Avoid Sleeping On Your Back If You Have This Medical Condition

When it comes to sleeping positions, our options go well beyond back sleeping or side sleeping. You have the fetal position, the starfish, the log, the soldier position, and many more, reports WebMD. Like most things, every sleeping position has its pros and cons. Sleeping on your stomach, for example, may be great for alleviating snoring but can be a nightmare in terms of spinal pain, according to News-Medical.net.

Generally speaking, sleeping on our backs isn't the best for our health to begin with. In fact, Mayo Clinic specialists deem it the worst of all sleeping positions, and yet it is preferred by approximately 38% of people, putting it in second place next to side sleeping. "I know many people find it to be comfortable, because they're not putting weight on their joints," sleep specialist Dr. Lois Krahn told the Mayo Clinic. However, for people diagnosed with sleep apnea, back sleeping is particularly advised against.

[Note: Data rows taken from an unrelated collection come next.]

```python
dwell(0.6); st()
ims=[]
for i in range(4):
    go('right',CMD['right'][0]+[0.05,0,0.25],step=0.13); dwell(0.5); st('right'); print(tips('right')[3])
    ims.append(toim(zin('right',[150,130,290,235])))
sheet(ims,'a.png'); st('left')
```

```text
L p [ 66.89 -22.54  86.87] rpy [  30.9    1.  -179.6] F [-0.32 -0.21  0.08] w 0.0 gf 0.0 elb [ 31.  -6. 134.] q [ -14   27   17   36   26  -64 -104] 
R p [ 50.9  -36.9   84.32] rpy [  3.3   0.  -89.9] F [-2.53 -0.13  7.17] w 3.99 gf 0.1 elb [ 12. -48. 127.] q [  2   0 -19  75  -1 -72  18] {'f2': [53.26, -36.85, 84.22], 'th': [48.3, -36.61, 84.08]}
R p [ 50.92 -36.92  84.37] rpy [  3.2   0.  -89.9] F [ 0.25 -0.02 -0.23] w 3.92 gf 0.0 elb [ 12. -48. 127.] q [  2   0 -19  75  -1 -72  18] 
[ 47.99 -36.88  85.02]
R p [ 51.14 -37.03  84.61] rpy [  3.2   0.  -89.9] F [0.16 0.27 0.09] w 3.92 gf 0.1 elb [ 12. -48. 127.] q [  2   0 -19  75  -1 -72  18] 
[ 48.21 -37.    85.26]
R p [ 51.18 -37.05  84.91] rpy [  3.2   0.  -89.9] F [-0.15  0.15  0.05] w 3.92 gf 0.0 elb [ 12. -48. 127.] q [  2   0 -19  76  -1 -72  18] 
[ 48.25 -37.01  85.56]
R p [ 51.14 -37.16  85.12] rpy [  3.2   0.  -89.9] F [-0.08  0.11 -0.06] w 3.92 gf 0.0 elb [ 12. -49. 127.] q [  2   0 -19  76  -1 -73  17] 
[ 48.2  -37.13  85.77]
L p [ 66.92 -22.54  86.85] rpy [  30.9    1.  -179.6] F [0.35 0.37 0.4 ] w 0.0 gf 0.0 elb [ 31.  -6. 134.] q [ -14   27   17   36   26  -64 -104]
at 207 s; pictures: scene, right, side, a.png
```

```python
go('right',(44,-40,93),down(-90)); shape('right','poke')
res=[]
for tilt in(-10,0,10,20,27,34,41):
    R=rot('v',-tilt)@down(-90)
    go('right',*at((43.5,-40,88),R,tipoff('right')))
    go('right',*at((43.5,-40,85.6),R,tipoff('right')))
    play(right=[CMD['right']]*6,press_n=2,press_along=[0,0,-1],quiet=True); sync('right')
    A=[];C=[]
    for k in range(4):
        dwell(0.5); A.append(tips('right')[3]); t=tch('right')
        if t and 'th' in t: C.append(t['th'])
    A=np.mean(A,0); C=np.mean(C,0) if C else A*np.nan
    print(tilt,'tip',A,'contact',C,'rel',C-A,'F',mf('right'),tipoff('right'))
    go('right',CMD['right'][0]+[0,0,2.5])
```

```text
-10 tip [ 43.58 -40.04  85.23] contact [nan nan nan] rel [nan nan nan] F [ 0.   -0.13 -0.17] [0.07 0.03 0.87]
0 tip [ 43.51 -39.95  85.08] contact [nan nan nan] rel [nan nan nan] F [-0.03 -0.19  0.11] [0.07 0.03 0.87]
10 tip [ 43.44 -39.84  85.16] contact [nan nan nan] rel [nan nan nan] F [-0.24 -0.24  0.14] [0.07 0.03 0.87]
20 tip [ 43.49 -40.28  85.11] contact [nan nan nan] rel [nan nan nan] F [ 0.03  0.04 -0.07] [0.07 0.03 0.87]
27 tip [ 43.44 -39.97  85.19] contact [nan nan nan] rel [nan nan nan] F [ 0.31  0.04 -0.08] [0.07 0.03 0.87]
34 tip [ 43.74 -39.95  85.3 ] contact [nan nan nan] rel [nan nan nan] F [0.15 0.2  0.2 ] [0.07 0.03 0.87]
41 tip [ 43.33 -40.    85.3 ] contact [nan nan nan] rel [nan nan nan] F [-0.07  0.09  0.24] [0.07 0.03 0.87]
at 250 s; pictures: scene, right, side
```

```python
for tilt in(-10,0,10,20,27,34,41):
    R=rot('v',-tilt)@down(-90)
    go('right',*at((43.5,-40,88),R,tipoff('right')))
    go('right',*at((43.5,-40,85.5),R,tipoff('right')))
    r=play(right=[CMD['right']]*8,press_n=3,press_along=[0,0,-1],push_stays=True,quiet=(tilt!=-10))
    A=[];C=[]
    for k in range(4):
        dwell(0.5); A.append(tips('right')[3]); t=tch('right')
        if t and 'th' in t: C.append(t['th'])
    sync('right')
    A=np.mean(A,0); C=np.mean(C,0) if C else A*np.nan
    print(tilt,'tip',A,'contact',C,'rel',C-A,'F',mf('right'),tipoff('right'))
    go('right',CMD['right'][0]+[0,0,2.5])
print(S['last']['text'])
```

Back sleeping can worsen symptoms of sleep apnea

Obstructive sleep apnea syndrome (the most common type of sleep apnea) is a sleep-breathing disorder that results from a blockage in the upper respiratory airway, according to 2021 research published in the International Journal of Environmental Research and Public Health. This obstruction can interfere with one's ability to breathe while sleeping and prompt numerous wakeups throughout the night. Those who meet the diagnostic criteria for obstructive sleep apnea experience over five of these episodes hourly for a duration of 10 seconds or more. As a result, patients often feel sleepy throughout the day.

For those with sleep apnea, gravity works against them when sleeping on their back. When fully reclined, the jaw and tongue naturally slide backward towards the throat, hindering respiration (per Mayo Clinic). This becomes a recipe for snoring and fragmented sleep. You may also find yourself waking up to a thoroughly disgruntled sleeping partner. Instead, experts explain that people with sleep apnea are better off sleeping on their side.

Side sleeping prevents airway obstruction

Side sleeping prevents the tongue and jaw from falling backward towards our airway and minimizes the chances of snoring. "[A]ll in all, sleeping on the side — perhaps with their head slightly elevated as long as that's comfortable — is a good way to sleep," Dr. Krahn told the Mayo Clinic. However, side sleeping shouldn't be considered a treatment method for sleep apnea. The condition can increase one's risk for various health issues including heart attack, high blood pressure, and heart failure (via International Journal of Environmental Research and Public Health). Therefore, it is best to seek treatment for sleep apnea from a medical professional.

Continuous positive airway pressure (CPAP) machines continue to be the primary treatment method for obstructive sleep apnea syndrome. While effective, these devices can come with undesirable side effects. Since then, mandibular advancement devices (MAD) have come on the scene. Placed into the mouth overnight, the apparatus pulls the jaw forward in order to maintain unobstructed airflow. In addition to being less invasive than other forms of treatment, these devices also have the added perk of being more affordable than surgery or CPAP machines.